In general, contact lists should be as complete as possible. More complete information is needed for first responder groups and crisis management agencies than for community groups. Information should also be maintained for office and non-office locations. For example, many people in Michigan maintain summer vacation homes. Contact information for these locations may be important. Crises rarely occur during normal business hours. In general, information for the “office” and for the “individual” should be maintained. For example, it would be appropriate to maintain general contact information for local hospitals as well as the name, home address and phone number for the hospital public relations staff. Addresses are important because often during a crisis people must drive to location and in some cases, the locations of facilities must be provided to the public.

  • Phones (Office, Home, Vacation Home, Cell)

  • E-mail addresses

  • FAX Numbers

  • Addresses

  • Web Sites



Pre-Event Communication Planning


A well-informed population is more likely to comply voluntarily with actions recommended to reduce the spread of disease. The public cannot learn about scary, unfamiliar, life-and-death threats or drastic public health remedies for the first time, when their children are in danger or when imposition of quarantine by health authorities appears imminent. The larger community needs to understand the nature and severity of biological or chemical weapons of mass destruction, outbreaks of infectious diseases and other health threats before an incident occurs.


Building a network of community partners is a very important part of pre-event communication planning. Representatives from key community organizations can help coordinate information exchange. These pre-event networking activities create channels through which information can be disseminated. By promoting inter-group exchanges you are building capacity to educate the public.
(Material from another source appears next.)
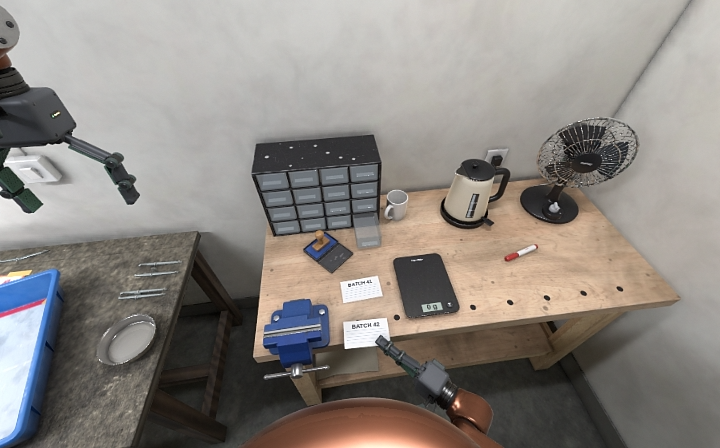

Some local emergency management planning groups and regional advisory committees are forming communication subcommittees who are taking the lead on developing relationships with key organizations that will deliver messages to specific audiences. They are inviting them to promote health messages and discussing the best ways to go about it. For example, communication between schools and your crisis planning initiative is very important. You may want to share information with families that teach them the importance of developing family safety plans. When approaching schools, a good place to start is with the superintendent. Ask superintendents to identify an emergency contact person for their school district. Invite all district emergency contact persons from your county to a crisis communication-planning meeting. With their help identify ways of providing emergency information to students, staff and families (e.g., public service announcements over intercom, school newsletter inserts, family safety planning guides distributed during school events, school based billboards, web sites, posters, newspapers. You may be invited to present at a staff development meeting to promote the importance of emergency planning and provide materials about the nature and severity of biological or chemical weapons of mass destruction and other health threats to school personnel.
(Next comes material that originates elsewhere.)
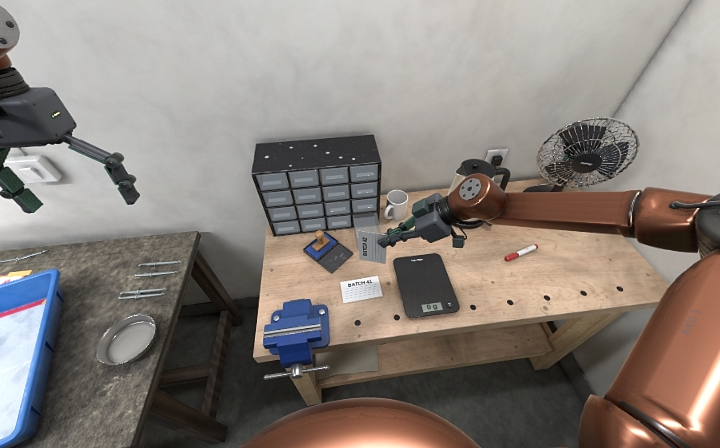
Schools have become increasingly conscious of safety and security issues due largely to the recent wave of school shootings. Their primary concern is the safety and well being of students and staff. School officials are also concerned about disruption to the school operations. Generally, schools face a number of significant vulnerabilities including issues of food safety, transportation, weather, fire as well as infectious disease. Most schools have safety committees as well as school-based medical personnel including psychologists and nurses. These can be important partners to public health. To access the State of Michigan School District Database visit: http://www.michigan.gov/cepi Click on

Download Data, then School Code Master Database Files.